There are some limitations to this study. Firstly, although the study population (942 patients) is large compared to other similar single-centre studies, the number of patients with eGFR values <15 mL/min/1.73m2 is still small. Secondly, the longer follow-up of patients, 90 days after hospital discharge, showed an attrition rate of 46.7%. Lastly, we could not establish baseline laboratory parameters before the admission of the patients for hip fracture.
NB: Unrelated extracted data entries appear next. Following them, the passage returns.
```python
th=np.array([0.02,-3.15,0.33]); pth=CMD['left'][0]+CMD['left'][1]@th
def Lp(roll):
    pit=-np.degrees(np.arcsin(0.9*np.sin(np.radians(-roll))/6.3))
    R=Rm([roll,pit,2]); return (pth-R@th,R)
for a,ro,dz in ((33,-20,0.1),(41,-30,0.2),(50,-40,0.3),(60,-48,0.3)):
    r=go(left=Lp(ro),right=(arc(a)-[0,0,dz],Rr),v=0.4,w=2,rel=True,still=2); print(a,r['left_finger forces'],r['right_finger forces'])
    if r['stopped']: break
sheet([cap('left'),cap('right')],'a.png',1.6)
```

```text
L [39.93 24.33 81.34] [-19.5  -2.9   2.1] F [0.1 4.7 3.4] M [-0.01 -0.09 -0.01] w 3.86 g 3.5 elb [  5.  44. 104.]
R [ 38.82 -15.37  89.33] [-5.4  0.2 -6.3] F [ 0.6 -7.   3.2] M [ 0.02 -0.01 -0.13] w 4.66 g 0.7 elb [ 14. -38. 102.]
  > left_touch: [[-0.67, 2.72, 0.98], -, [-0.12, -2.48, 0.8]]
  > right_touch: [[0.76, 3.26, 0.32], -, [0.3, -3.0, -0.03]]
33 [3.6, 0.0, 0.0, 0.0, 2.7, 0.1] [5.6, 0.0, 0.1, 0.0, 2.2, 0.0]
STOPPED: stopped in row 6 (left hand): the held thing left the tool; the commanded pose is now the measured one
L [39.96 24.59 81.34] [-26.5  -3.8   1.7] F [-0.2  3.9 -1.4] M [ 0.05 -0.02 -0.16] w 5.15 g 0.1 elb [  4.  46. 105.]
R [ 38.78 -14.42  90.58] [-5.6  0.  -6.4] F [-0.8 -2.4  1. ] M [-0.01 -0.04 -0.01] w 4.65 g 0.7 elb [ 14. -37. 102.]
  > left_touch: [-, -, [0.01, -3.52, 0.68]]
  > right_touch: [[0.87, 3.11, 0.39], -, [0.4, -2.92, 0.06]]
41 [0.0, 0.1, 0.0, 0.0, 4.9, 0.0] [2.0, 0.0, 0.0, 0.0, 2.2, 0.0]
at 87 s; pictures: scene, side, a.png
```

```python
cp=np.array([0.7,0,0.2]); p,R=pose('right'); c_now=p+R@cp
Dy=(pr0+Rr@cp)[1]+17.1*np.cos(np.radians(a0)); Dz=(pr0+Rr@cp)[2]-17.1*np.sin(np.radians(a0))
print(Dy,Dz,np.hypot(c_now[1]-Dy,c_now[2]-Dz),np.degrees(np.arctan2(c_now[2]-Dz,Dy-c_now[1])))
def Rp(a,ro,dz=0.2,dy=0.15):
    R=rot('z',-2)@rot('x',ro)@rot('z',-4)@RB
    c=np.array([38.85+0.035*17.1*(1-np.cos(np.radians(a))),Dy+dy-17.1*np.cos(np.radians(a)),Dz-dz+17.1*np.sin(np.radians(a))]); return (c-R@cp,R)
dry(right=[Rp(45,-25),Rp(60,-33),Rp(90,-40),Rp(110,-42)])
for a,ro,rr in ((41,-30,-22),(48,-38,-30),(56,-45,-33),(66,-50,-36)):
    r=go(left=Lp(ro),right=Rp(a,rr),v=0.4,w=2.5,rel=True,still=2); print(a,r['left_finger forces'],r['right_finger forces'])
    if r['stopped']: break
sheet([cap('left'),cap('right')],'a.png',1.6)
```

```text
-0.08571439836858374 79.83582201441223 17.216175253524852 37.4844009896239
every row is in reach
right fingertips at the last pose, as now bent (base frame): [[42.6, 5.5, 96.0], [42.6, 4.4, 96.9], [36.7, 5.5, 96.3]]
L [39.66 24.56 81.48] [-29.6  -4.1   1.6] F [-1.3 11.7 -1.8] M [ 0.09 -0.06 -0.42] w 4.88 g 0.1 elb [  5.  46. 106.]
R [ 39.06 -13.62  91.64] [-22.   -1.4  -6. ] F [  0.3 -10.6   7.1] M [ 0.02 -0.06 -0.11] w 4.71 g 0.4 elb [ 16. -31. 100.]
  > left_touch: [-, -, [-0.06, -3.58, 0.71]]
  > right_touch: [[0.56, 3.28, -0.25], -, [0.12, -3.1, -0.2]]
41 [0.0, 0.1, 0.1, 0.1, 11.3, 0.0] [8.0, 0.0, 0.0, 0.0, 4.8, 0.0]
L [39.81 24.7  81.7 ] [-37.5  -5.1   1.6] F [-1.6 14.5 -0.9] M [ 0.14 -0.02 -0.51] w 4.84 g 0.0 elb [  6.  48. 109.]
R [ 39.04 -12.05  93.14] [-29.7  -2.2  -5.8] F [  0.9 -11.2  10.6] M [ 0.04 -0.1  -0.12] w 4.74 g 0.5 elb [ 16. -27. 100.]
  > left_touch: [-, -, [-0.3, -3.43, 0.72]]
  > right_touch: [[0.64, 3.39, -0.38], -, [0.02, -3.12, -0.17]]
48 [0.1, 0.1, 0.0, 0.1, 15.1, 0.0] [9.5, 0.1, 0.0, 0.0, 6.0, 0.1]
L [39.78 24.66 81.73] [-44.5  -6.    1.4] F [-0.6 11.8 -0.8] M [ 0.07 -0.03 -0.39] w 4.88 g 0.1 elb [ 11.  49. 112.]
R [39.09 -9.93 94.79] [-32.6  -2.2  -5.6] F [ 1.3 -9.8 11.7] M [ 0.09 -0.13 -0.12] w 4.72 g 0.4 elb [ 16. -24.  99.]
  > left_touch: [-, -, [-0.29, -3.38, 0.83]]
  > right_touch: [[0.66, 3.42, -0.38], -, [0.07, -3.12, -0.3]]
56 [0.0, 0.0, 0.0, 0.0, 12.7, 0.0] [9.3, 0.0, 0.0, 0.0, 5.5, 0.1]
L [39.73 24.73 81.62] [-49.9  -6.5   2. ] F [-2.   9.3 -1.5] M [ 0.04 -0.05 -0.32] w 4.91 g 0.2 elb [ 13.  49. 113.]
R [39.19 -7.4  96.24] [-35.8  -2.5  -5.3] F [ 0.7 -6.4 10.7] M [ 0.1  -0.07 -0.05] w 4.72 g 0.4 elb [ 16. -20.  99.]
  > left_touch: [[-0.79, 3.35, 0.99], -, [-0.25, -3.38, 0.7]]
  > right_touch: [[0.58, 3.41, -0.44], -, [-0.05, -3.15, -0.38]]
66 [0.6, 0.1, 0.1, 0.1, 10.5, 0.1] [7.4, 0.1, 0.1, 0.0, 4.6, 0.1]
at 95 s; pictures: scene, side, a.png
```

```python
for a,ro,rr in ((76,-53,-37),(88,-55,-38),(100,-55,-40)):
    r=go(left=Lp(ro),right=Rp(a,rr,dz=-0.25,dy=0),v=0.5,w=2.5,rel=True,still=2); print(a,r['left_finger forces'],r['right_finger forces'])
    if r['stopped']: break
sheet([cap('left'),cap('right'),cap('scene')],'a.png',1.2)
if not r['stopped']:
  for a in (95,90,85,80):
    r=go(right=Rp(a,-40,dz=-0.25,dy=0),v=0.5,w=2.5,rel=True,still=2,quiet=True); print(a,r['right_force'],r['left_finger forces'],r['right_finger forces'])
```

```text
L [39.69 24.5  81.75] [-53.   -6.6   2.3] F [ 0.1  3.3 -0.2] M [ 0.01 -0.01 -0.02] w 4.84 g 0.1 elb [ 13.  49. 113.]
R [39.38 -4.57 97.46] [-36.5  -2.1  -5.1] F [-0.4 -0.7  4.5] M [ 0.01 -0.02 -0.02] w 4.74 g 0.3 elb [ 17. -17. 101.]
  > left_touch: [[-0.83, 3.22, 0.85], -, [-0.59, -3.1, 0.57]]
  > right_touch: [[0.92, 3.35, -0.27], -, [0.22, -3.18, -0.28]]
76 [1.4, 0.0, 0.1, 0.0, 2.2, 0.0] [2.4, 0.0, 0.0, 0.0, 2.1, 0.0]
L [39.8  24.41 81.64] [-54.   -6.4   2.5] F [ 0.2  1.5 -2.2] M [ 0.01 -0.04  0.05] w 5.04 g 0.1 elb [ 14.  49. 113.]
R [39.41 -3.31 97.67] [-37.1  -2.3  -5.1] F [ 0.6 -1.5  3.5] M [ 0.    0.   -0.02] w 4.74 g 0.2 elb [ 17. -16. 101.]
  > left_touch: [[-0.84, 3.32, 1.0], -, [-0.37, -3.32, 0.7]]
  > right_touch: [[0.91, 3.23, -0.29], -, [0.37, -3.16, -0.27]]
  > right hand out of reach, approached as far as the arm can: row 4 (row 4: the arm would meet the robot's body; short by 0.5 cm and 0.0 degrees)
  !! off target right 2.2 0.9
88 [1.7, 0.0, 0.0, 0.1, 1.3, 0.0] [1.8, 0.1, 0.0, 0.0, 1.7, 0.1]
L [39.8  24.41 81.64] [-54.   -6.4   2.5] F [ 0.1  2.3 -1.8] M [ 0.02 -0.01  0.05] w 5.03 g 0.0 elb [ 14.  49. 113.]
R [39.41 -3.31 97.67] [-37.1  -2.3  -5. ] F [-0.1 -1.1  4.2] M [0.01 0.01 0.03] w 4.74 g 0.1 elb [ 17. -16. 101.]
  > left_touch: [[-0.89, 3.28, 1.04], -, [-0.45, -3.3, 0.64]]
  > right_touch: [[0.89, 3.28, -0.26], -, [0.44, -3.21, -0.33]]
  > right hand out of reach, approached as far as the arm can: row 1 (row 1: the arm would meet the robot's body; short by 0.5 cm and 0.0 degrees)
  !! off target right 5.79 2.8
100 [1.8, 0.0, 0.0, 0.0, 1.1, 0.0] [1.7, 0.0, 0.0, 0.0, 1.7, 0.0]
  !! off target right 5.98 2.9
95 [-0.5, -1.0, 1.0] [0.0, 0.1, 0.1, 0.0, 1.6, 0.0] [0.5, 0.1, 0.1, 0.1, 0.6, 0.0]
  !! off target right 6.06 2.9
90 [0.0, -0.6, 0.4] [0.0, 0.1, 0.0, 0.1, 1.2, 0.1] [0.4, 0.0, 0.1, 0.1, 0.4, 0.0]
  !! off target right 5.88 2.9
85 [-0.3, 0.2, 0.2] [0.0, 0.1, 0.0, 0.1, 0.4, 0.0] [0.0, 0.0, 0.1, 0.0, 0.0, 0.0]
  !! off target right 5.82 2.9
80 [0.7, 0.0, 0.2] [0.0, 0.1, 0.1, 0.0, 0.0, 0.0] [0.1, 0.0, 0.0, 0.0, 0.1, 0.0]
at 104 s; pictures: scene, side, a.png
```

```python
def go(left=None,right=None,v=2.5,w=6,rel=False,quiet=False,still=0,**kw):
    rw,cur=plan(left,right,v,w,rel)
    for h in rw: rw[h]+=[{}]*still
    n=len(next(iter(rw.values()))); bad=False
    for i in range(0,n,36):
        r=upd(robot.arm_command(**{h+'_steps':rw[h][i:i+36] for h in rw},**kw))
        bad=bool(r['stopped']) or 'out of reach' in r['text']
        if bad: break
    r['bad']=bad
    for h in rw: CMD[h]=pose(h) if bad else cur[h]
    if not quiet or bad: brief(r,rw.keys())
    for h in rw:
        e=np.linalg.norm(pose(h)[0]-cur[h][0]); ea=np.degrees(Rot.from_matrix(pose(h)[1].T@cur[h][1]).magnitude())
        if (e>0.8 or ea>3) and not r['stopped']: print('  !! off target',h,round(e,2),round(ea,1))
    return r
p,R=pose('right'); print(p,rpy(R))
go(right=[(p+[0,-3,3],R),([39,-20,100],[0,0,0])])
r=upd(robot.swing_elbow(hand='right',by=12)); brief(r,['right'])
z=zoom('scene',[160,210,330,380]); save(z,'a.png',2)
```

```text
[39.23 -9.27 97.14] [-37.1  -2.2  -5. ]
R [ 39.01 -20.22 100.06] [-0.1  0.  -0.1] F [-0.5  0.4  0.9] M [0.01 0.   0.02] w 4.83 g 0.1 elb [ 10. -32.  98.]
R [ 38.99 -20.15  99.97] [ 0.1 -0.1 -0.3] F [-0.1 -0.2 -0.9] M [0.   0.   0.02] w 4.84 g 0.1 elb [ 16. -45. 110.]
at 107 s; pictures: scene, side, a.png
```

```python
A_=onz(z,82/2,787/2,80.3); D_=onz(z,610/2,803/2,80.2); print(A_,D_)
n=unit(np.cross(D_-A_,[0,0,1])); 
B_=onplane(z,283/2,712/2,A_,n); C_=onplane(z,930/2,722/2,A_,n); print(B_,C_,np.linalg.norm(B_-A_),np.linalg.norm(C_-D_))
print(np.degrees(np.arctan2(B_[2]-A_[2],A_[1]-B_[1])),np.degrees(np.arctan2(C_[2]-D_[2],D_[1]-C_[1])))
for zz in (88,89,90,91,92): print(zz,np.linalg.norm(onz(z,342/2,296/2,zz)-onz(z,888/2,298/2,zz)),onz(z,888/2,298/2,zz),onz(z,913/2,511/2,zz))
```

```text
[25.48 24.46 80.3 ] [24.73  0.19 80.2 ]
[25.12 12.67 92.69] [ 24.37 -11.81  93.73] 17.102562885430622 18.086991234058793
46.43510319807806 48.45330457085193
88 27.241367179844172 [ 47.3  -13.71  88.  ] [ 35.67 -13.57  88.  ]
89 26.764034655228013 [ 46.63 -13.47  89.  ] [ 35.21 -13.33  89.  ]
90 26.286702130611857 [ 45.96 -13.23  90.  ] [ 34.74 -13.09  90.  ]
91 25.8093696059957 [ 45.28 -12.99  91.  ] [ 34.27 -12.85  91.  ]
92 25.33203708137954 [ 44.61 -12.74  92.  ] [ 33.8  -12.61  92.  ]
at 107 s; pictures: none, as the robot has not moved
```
We conclude that admission eGFR values provide information on the outcome of surgically treated older adults who suffer a hip fracture. Lower eGFR values implies a worse outcome, in terms of postoperative complications and mortality. We therefore suggest a protocol for the detection and follow-up of patients according to their renal function on hospital admission for hip surgery (Appendix I).
Initially, we noted a high incidence of older adults with hip fracture (without a prior diagnosis of CKD) with decreased eGFR levels at admission. On the other hand, significant eGFR variations upon hospital admission after a hip fracture may be associated with increased in-hospital mortality of CKD patients. We also report a significant relationship between lower eGFR value ranges with 90-day mortality rate after hip fracture surgery.
Our findings highlight the need of careful monitoring in patients with impaired renal function who are undergoing surgical treatment for hip fracture. To record and analyse eGFR values upon hospital admission of older adults who suffer a hip fracture may facilitate the assignment of resources throughout the process of hip management.